There were serious problems with this course, not in the instructional material but in the execution. There were multiple typos in the code. The especially grievous ones being in the dictionary names.

By Deren T

Jan 07, 2019

This is the 6th course of the specialization and I gave 5 stars to the previous courses. But this course have many typos in videos and codes. It makes harder to understand some points.

By Kristen P

Aug 19, 2019

The work in this course was incredibly interesting. However, there are many errors and the forums went for over a week without response to questions...It seems hastily put together.

By Ivan L

Apr 29, 2019

Typos are very unprofessional and spoil impressions of the course.

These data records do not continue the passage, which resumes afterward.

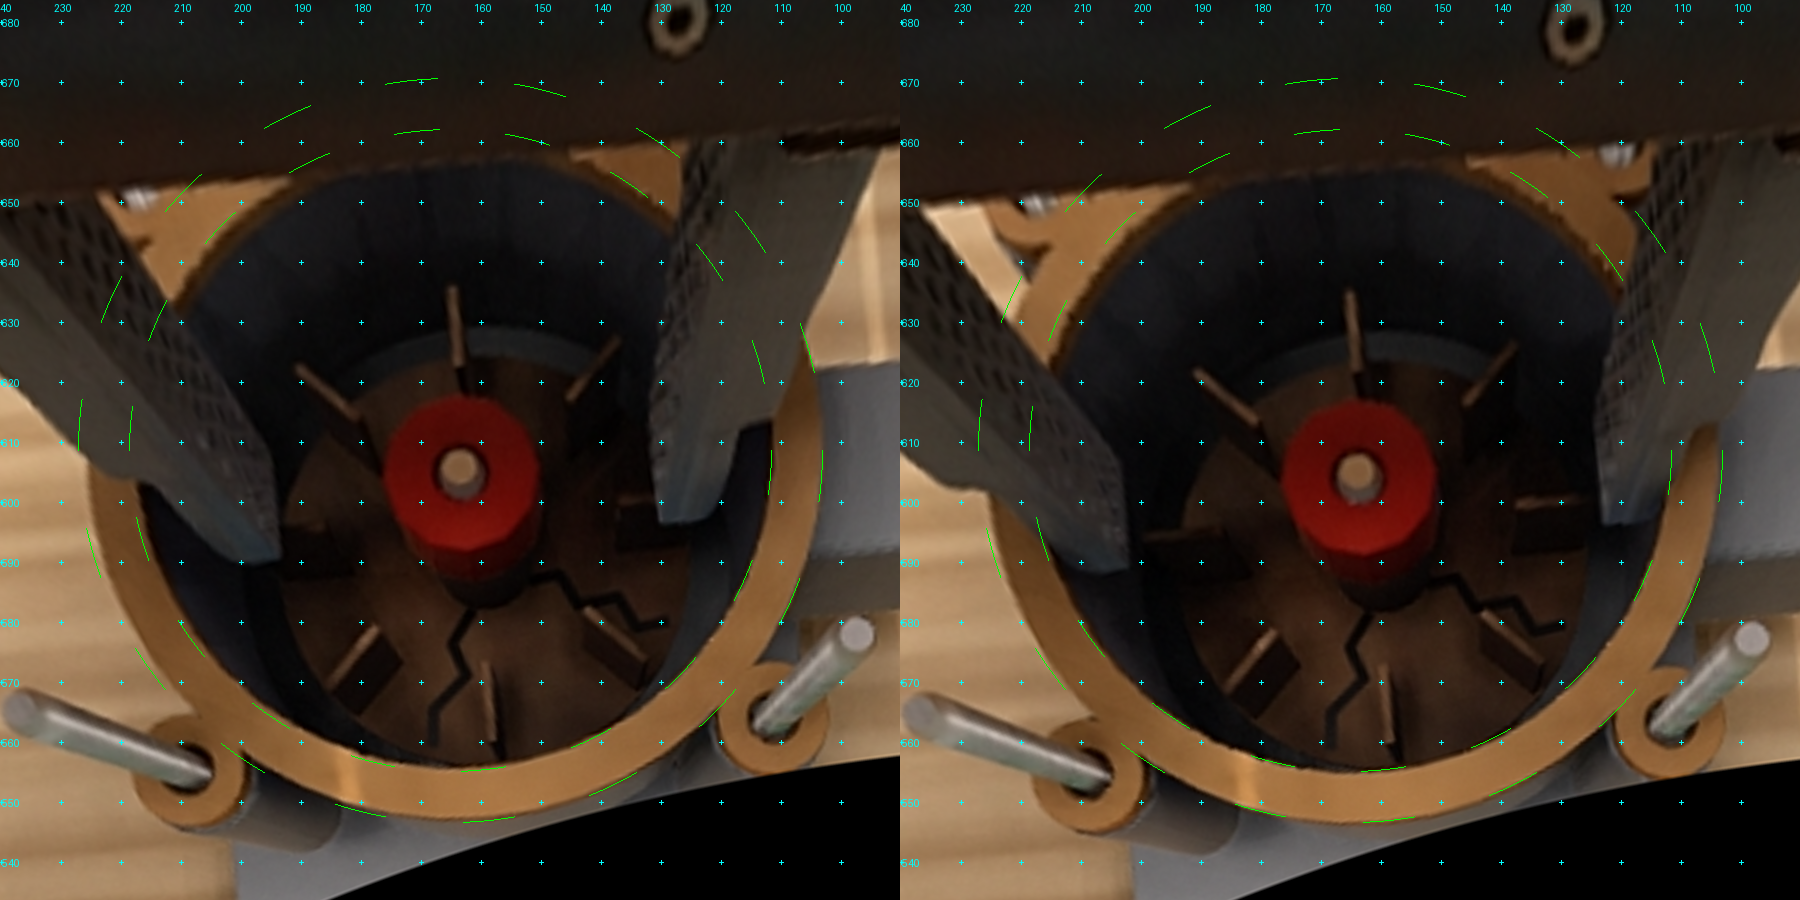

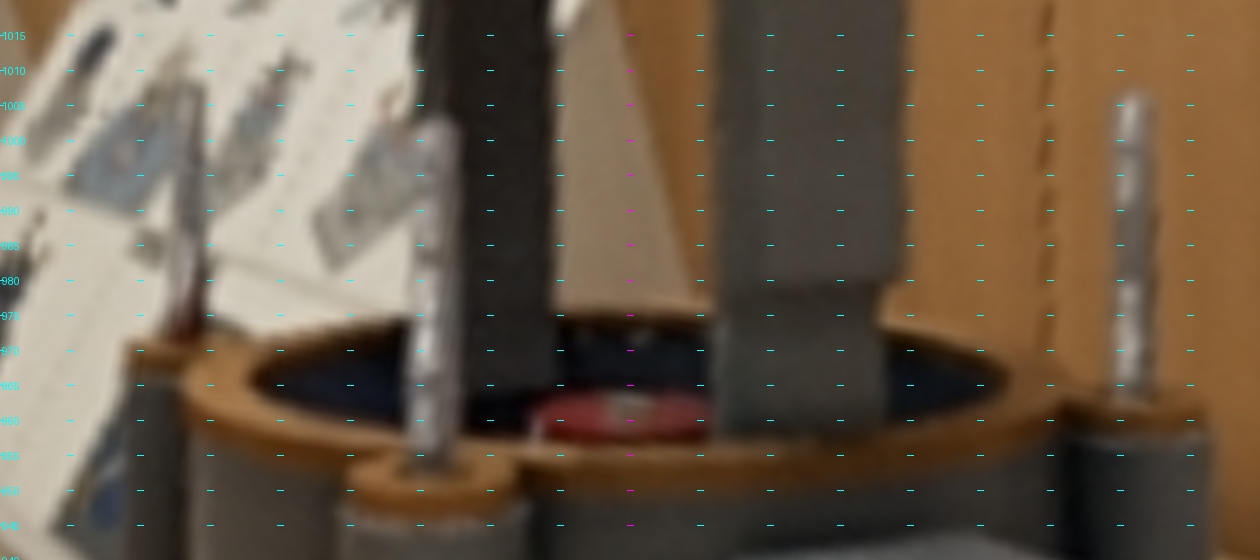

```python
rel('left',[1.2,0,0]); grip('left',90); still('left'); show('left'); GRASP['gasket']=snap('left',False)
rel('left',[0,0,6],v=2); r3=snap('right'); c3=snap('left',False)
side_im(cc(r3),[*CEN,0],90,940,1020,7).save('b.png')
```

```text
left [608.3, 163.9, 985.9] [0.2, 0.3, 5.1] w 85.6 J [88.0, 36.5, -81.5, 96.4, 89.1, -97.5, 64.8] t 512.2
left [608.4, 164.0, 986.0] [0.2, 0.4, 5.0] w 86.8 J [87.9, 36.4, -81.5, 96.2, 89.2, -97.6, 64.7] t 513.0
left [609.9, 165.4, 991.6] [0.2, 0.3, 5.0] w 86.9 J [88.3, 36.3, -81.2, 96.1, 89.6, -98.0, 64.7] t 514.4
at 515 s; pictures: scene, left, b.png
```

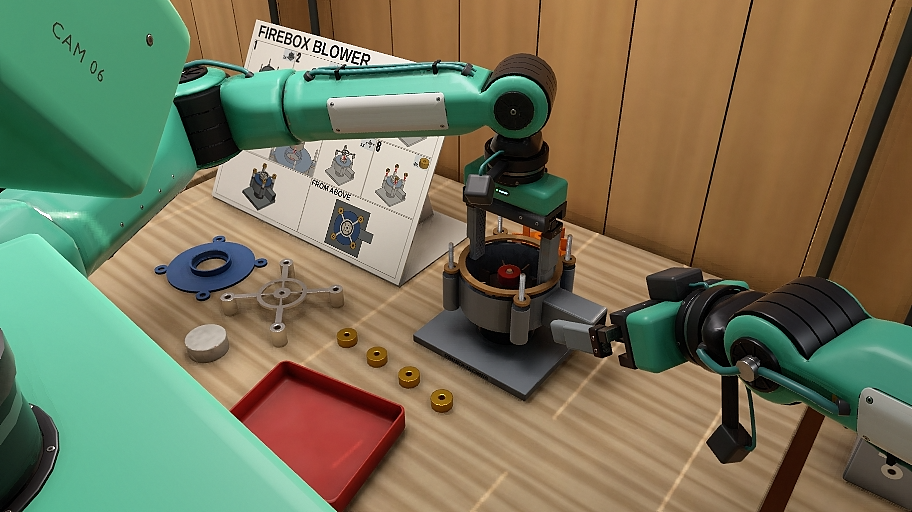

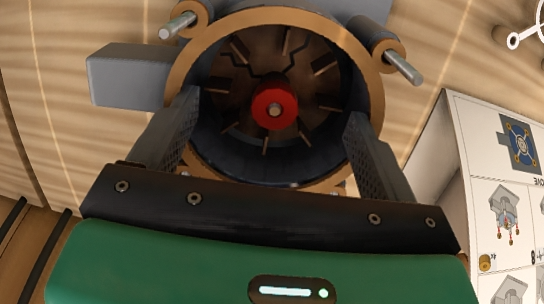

Tests and labs are super-easy and do not make you think, and you only need to repeat commands from the lectures.

By Naveen B

Jul 13, 2019

Some of the codes shown in the videos had minor errors. Also, a bit more explanation for function (in statistics terms) would have helped in having a better understanding.

By Ying W O

Sep 27, 2019

There are lots of typos in the labs and assignments, which can be frustrating. I expect better quality from IBM. Content is great and easy to understand nevertheless.

By Matteo T

Jan 01, 2020

This course is quite good. The bad thing is that the arguments of the last "lesson week" are treated very superficially, taking for granted some advanced knowledge.

By Marcel V

Jun 28, 2019

A lot (too much maybe) is covered in this coarse

It really helps a lot when you know some statistics. Like linear regression,

Why gridsearch was covered I wonder.

By Dylan H

Apr 03, 2019

While a bit fast and loose with the concepts, does contain a lot of practical code as to how exactly to bring things discussed about, which is appreciated.

By Xuecong L

Feb 16, 2019

Thanks for teaching me the systematic way to do data analysis! However, I found quite a few mistakes in the lectures in this course, hope it will improve!